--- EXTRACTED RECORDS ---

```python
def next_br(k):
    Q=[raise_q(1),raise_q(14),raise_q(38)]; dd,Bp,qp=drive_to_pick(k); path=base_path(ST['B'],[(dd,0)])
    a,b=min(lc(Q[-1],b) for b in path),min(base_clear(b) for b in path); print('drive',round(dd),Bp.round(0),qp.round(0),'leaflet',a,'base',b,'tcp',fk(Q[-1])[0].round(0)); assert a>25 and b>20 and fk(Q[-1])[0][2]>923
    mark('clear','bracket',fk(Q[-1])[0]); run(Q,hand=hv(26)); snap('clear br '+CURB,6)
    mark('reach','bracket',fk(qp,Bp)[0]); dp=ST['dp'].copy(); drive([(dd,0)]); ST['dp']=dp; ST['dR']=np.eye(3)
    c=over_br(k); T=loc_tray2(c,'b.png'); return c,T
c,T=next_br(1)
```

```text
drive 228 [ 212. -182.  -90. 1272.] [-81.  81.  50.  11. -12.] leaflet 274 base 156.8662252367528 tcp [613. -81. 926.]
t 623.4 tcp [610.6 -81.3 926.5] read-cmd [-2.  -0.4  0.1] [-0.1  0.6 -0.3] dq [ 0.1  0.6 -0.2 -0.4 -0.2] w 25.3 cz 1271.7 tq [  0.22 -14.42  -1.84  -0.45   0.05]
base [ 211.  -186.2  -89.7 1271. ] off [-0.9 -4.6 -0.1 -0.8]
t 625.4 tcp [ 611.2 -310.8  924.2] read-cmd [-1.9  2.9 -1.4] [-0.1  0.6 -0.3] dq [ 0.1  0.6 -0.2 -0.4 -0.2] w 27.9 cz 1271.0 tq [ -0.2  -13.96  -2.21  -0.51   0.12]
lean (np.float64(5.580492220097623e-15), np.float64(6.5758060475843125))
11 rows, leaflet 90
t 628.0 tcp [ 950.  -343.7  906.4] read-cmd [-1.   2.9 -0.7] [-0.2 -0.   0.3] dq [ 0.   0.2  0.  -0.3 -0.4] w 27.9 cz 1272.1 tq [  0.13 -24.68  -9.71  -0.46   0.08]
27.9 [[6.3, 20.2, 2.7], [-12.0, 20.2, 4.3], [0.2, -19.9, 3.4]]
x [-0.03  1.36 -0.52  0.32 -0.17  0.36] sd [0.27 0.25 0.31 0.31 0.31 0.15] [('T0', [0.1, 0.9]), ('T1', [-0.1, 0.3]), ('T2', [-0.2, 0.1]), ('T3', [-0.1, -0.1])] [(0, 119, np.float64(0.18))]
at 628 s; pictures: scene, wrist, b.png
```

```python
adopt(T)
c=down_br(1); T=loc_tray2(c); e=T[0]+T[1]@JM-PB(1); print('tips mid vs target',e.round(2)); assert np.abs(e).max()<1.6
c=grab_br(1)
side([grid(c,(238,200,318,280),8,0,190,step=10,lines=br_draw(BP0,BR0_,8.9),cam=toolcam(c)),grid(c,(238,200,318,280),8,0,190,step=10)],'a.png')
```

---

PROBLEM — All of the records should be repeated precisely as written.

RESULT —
```python
def next_br(k):
    Q=[raise_q(1),raise_q(14),raise_q(38)]; dd,Bp,qp=drive_to_pick(k); path=base_path(ST['B'],[(dd,0)])
    a,b=min(lc(Q[-1],b) for b in path),min(base_clear(b) for b in path); print('drive',round(dd),Bp.round(0),qp.round(0),'leaflet',a,'base',b,'tcp',fk(Q[-1])[0].round(0)); assert a>25 and b>20 and fk(Q[-1])[0][2]>923
    mark('clear','bracket',fk(Q[-1])[0]); run(Q,hand=hv(26)); snap('clear br '+CURB,6)
    mark('reach','bracket',fk(qp,Bp)[0]); dp=ST['dp'].copy(); drive([(dd,0)]); ST['dp']=dp; ST['dR']=np.eye(3)
    c=over_br(k); T=loc_tray2(c,'b.png'); return c,T
c,T=next_br(1)
```

```text
drive 228 [ 212. -182.  -90. 1272.] [-81.  81.  50.  11. -12.] leaflet 274 base 156.8662252367528 tcp [613. -81. 926.]
t 623.4 tcp [610.6 -81.3 926.5] read-cmd [-2.  -0.4  0.1] [-0.1  0.6 -0.3] dq [ 0.1  0.6 -0.2 -0.4 -0.2] w 25.3 cz 1271.7 tq [  0.22 -14.42  -1.84  -0.45   0.05]
base [ 211.  -186.2  -89.7 1271. ] off [-0.9 -4.6 -0.1 -0.8]
t 625.4 tcp [ 611.2 -310.8  924.2] read-cmd [-1.9  2.9 -1.4] [-0.1  0.6 -0.3] dq [ 0.1  0.6 -0.2 -0.4 -0.2] w 27.9 cz 1271.0 tq [ -0.2  -13.96  -2.21  -0.51   0.12]
lean (np.float64(5.580492220097623e-15), np.float64(6.5758060475843125))
11 rows, leaflet 90
t 628.0 tcp [ 950.  -343.7  906.4] read-cmd [-1.   2.9 -0.7] [-0.2 -0.   0.3] dq [ 0.   0.2  0.  -0.3 -0.4] w 27.9 cz 1272.1 tq [  0.13 -24.68  -9.71  -0.46   0.08]
27.9 [[6.3, 20.2, 2.7], [-12.0, 20.2, 4.3], [0.2, -19.9, 3.4]]
x [-0.03  1.36 -0.52  0.32 -0.17  0.36] sd [0.27 0.25 0.31 0.31 0.31 0.15] [('T0', [0.1, 0.9]), ('T1', [-0.1, 0.3]), ('T2', [-0.2, 0.1]), ('T3', [-0.1, -0.1])] [(0, 119, np.float64(0.18))]
at 628 s; pictures: scene, wrist, b.png
```

```python
adopt(T)
c=down_br(1); T=loc_tray2(c); e=T[0]+T[1]@JM-PB(1); print('tips mid vs target',e.round(2)); assert np.abs(e).max()<1.6
c=grab_br(1)
side([grid(c,(238,200,318,280),8,0,190,step=10,lines=br_draw(BP0,BR0_,8.9),cam=toolcam(c)),grid(c,(238,200,318,280),8,0,190,step=10)],'a.png')
```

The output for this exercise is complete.